I find COLOUR is EXTREMELY important for Autistics. Like anything, it's individual...Some prefer differing tones, but as a general rule it is important to stay away from anything with greyish hues, sickly green or too much dark blue as we are more likely to get depressed (and if you DO have dark blue like my son's room, balance it out with a light gold.) IF you must have yellow choose a gold/yellow to decrease sickly feelings. I try to stick to a fairly earthy palate with bold walls thrown in for fun. In our bathroom I chose Benjamin Moore's Pine Cone Brown. I find this colour calming, dark and earthy. I hate showers so it helps to have a nice environment to motivate me. We only clean our bathrooms with tea tree oil/lavender spray and vinegar. This has cut down on A LOT of illnesses from the toxic cleaners. We also do not buy shampoos with sulphates or parabens because of the adverse affects we experience.

 Living Room: 

I like a lot of colour. We live in a place that is WHITE 8 months out of the year so our eyes are starving for colour. However, if I lived in a warm, green climate I would choose light colours for a fresh feeling.

*Colour really depends on your climate and preference although it is best to stay away from aggravating colours. Click here (http://magazine.foxnews.com/at-home/feeling-moody-10-room-colors-might-influence-your-emotions ) or  find other links on colour psychology. We do not use blue very much in our home because of our long winters. I also like to name our Spaces. Our living Room is called "Bewitched Autumn Haven"



*My rule is to not keep anything that makes me or the kids feel edgy...or anything that bugs me. I get rid of all decor that does not feel beautiful or useful. Most of the stuff in my house is comprised of sentimental items from others, cozy blankets, and comfort beauty. If a texture bothers the kids- we toss it or give it away. I also use pieces that are meant for other "uses" as decor items. If it makes me happy, I use it, however I want. Our house is all about comfort and magic.

*We especially like light catchers. LIGHT is crucially important to well being. We love to watch the rainbows from these dance in our living room. We all appreciate the subtle dance of light. I hang them from tacks above my window with fishing wire and a fishing knot...we collect these wherever we can find them. Sometimes when I am especially stressed, I sit in the living room and watch the rainbows from these catchers dance across the walls. My kids also become entranced by them during the day.




Everything on my walls has meaning. I am obsessed with the Broadway Musical Wicked and my husband is obsessed with Lord of The Rings so we incorporate those obsessions into our home. In our children's rooms we honour what they are obsessed or have a special interest with (this soothes and comforts as well as inspires.)

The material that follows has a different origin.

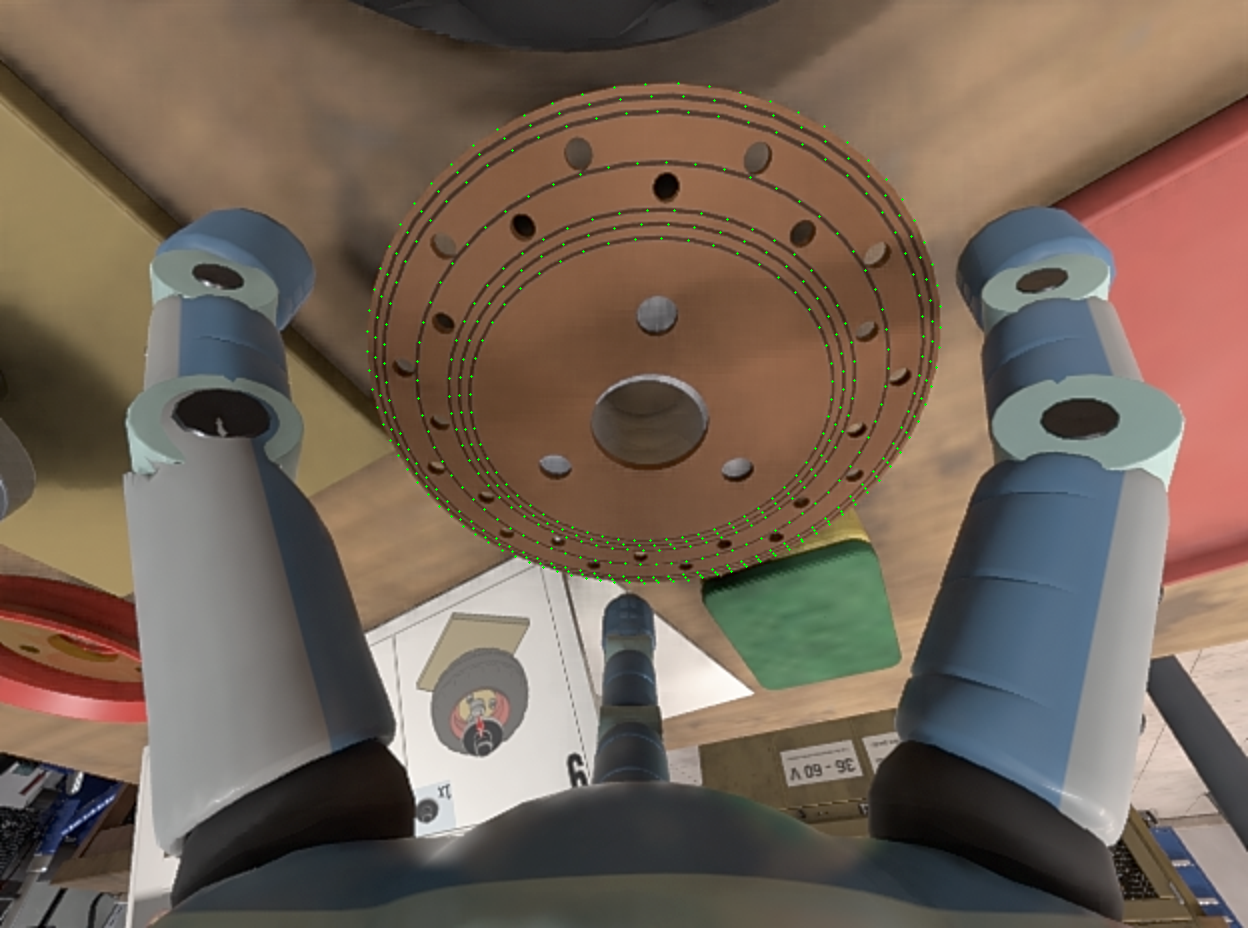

*If you like the patchwork quilts in our home like the Wicked one see this site: http://squaresofhealing.weebly.com/ K made my quilts and they are so beautiful.

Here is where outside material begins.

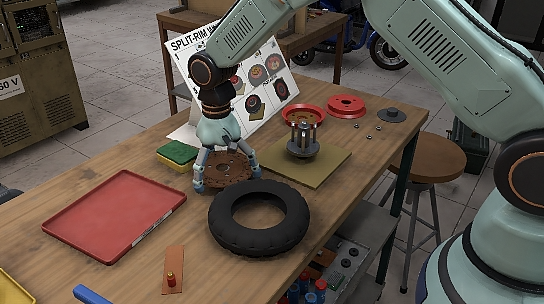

My kids grew up surrounded by these inspiring items and respected them. I've heard some say our house is not child proof but it is very rare for visiting children to take an item out of place and when they do, I let them. It is supposed to be lived in. Children LOVE our home. We are also obsessed with books, so we make sure to keep the books that inspire us or are magical or written well and give away the ones that do not.


Cushions and blankets are very important to Autistics (but in the right fabric...some are too scratchy while others feel too dry!)  I love to shop at thrift stores or antique markets. I ONLY bring home that which I truly love and when I splurge, I spurge on lighting, blankets and plants and books. I cover up old boxes with blankets or fabrics to use as shelves ect.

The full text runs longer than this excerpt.